The UK and US models are hard for China to follow, but a basic Medicare system is available. With the Chinese economy's stupendous forward momentum and the aging population peak yet to come, now it is the time for the government to act, said Zhou.

It has been reported recently that the Ministry of Finance has planned to invest 100 billion yuan (US$12.7 billion) more in improving public health. In Zhou's opinion, this is still too tiny to establish a comprehensive system, but he called for the creation of a medical emergency assistance fund to help those patients who cannot bear the heavy expenses.

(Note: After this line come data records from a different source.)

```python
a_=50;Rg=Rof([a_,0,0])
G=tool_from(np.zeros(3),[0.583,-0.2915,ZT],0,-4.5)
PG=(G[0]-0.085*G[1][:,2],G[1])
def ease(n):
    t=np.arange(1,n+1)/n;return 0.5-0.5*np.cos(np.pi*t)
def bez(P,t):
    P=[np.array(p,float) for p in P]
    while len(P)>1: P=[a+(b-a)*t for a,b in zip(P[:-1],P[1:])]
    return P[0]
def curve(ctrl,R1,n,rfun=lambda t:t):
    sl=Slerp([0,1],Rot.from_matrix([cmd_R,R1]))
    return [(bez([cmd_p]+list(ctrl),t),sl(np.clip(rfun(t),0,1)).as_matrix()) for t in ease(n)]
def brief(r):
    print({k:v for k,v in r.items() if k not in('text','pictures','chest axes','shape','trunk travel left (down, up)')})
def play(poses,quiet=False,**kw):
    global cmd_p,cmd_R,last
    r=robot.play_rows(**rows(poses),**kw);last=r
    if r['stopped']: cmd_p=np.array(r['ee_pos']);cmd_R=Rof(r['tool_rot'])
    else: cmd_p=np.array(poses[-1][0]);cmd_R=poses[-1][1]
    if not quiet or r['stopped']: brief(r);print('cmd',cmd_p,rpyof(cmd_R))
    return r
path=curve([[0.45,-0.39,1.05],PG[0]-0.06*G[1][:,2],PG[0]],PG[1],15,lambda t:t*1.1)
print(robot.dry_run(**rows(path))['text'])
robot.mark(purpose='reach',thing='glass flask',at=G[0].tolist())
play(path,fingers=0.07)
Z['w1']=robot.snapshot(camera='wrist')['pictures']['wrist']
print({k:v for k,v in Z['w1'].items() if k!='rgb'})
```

Medical service is a public and variable service. Different people have different demands and whatever the government does, not everyone will feel satisfied. As a result, said Zhou, the public health reform should be aimed at establishing a basic medical insurance system that also covers students, pre-school children, the unemployed and the elderly in addition to the working population. Hospital access is not a priority for the rich. As everyone is born equal, even the lowest and poorest should be able to receive universal health care as a birthright. China needs this kind of system, said Zhou.